9. For iGaming, which licences matter most for payment acceptance?
The UKGC and MGA remain the primary gold-standard licences. Local licences in regulated EU markets (e.g., Netherlands, Sweden) are mandatory for local acquiring. Without these, merchants rely on cross-border acquiring, which has lower approval rates.
10. How should merchants choose the right European corridor?
Base the decision on:
- Your vertical’s regulatory requirements
- Appetite of PSPs in that corridor
- Settlement structure (bank vs EMI)
- Expected chargeback profile
- Your licensing footprint
- Your operational risk posture
Choosing the wrong corridor can result in months of failed onboarding.

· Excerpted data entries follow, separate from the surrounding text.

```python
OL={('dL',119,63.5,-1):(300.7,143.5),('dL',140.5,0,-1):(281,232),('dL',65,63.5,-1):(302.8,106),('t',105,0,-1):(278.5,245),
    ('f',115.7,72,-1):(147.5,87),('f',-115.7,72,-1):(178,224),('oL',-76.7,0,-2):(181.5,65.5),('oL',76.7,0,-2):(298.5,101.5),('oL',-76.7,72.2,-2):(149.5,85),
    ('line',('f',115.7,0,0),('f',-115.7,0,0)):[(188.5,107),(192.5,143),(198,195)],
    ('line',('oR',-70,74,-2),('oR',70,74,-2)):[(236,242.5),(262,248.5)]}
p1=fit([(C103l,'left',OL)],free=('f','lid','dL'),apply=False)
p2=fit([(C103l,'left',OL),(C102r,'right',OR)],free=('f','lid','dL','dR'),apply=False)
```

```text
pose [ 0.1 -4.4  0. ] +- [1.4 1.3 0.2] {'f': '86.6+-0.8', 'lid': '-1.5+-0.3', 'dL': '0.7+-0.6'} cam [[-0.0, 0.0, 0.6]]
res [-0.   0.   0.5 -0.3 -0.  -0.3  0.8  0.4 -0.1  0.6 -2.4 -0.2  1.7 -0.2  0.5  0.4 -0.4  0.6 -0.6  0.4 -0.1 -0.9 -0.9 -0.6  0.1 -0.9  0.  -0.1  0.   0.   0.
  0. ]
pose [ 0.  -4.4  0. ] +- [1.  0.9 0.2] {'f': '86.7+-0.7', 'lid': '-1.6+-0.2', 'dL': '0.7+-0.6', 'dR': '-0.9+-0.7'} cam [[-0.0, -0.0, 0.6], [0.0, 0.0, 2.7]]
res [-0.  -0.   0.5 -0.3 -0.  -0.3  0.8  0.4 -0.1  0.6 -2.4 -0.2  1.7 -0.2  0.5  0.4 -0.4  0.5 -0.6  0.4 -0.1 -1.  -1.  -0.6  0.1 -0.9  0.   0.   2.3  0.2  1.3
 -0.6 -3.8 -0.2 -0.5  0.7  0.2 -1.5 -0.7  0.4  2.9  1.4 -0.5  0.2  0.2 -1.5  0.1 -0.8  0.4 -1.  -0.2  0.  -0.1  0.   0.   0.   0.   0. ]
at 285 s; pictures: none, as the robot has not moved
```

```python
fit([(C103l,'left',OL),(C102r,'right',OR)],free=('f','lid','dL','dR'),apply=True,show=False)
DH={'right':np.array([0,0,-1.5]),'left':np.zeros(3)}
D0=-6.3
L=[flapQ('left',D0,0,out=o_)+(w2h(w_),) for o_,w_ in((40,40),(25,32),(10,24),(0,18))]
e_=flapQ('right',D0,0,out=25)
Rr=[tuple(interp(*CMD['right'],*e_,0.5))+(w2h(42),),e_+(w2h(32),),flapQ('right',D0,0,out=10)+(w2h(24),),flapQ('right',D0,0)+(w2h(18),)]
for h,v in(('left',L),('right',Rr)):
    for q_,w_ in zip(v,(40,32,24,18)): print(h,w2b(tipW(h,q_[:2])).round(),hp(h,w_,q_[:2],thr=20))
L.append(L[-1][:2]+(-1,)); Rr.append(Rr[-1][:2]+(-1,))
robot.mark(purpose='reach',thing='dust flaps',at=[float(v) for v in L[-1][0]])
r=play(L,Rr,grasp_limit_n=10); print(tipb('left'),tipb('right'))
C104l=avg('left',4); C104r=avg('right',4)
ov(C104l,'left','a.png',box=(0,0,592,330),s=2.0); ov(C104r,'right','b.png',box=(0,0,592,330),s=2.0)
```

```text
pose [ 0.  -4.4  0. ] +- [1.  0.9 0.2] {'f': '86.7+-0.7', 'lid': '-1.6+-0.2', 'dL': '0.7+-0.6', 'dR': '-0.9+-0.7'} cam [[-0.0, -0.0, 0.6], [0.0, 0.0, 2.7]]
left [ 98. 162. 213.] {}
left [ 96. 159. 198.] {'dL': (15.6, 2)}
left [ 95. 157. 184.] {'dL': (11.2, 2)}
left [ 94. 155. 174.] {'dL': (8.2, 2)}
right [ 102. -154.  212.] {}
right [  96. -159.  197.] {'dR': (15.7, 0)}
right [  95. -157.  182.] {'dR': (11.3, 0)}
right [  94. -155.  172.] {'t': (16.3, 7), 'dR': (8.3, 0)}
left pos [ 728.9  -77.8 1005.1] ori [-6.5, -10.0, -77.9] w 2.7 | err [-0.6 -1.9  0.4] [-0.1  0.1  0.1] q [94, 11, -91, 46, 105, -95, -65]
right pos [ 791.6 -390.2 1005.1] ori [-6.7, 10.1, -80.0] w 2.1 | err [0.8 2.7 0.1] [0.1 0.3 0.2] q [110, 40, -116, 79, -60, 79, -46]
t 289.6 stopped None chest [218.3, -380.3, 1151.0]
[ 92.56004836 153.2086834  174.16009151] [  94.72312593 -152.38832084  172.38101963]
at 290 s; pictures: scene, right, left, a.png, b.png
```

11. What documentation do high-risk merchants need for European acquirers?
Acquirers expect:
- Full corporate documents
- UBO/KYC evidence
- Financial history
- AML & compliance policies
- Detailed product explanations
- Website, checkout and refund-flow screenshots
- Marketing materials
Well-prepared documentation significantly increases approval odds.
12. Can high-risk merchants succeed in Europe without local entities?
Yes, but only via cross-border acquiring + A2A rails + EMI settlement. For certain verticals (gaming, FX, regulated services), a local entity or licence is mandatory for best results.
13. Which rail performs best for high-risk merchants, cards or A2A?
Neither alone is sufficient. Cards drive top-line revenue and trust; A2A rails stabilise performance where card declines are high. The strongest 2026 setups use multi-rail orchestration.
14. Are approval rates in Europe improving or declining for high-risk sectors?
Declining, but not uniformly. Conservative corridors have tightened significantly, while specialist hubs (UK, Malta, Cyprus) continue to onboard strong, compliant merchants.